Agenda for general meeting

45.(1) The committee must prepare an agenda for each general meeting.

(2) The agenda must include

(a) the substance of the following motions

(i) motions the committee proposes for consideration at the

meeting;

(ii) if the general meeting is a requested extraordinary general

meeting—the motions proposed in the notice asking for the

meeting;

(iii) a motion submitted under section 41 12 by a member of the

body corporate and required to be included in the agenda;

(iv) if an adjudicator makes an order under the dispute resolution

provisions authorising or requiring the calling of the general

meeting to consider motions stated in the order—the

motions stated in the order;

(v) if there has been a previous general meeting—a motion to

confirm the minutes of the last meeting; and

(b) if the general meeting is the first annual general meeting for the

scheme—the business required to be considered at the first annual

general meeting.

(3) If the general meeting is an annual general meeting (other than the

first annual general meeting), the agenda must also

(a) provide for the presentation of the accounts for the financial year;

and

(b) provide for the appointment of an auditor of the body corporate’s

accounts for the next financial year or for a special resolution that

the accounts are not to be audited; and

(c) provide for the approval of a budget for the financial year; and

(d) provide for fixing the contributions to be paid by the owners of

lots for the financial year; and

(e) include other things that are, under the Act, required to be

included on the agenda for the annual general meeting.

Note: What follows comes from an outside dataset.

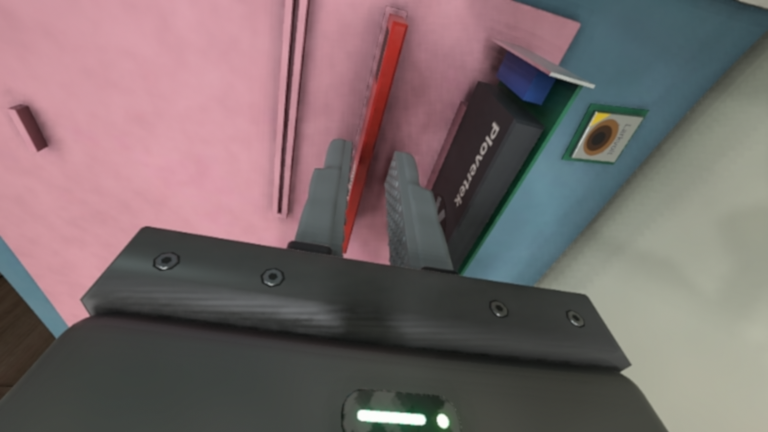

(4) If the lot owner seeking the inclusion of a motion under

subsection (2)(a)(iii) supplies an explanatory note about the motion, and the

note is not longer than 100 words, the note must accompany the agenda.(emphasis added)

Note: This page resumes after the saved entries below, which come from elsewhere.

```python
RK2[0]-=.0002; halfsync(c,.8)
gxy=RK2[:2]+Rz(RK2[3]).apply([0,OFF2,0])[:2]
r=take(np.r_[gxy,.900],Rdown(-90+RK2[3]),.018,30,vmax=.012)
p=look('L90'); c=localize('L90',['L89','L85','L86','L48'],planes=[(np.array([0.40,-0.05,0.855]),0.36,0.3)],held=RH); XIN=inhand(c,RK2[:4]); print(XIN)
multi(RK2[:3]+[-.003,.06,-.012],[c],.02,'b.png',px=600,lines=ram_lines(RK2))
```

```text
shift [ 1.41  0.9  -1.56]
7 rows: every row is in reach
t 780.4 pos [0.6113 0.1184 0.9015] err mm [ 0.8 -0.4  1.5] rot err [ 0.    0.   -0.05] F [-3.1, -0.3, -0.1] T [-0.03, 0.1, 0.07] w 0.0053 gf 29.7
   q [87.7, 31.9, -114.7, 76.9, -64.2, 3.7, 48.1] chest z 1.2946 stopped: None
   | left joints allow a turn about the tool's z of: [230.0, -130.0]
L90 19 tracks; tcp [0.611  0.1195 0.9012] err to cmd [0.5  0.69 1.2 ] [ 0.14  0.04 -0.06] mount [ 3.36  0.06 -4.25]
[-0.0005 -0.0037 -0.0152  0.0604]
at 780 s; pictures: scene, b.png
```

Sections 94 and 95 of the module also provide for budgets and contributions to be levied on owners. Section 100 of the module provides that the body corporate must establish and keep an administrative fund and a sinking fund. None of these sections has been complied with. Overall, the relevant requirements of Parts 4, 5, 7 and 8 of the module have not been met. Owners cannot resolve to ignore or modify these sections of the module.

The annual general meeting purportedly held on 8 March 2002 did not comply with the module in any respect whatsoever. I therefore propose to order that the meeting was at all times invalid. I note that there is a meeting scheduled for 7 June 2002. This meeting purports to remedy earlier defects. It does not do so, however, I have not been asked to make any order in respect of that meeting at this stage.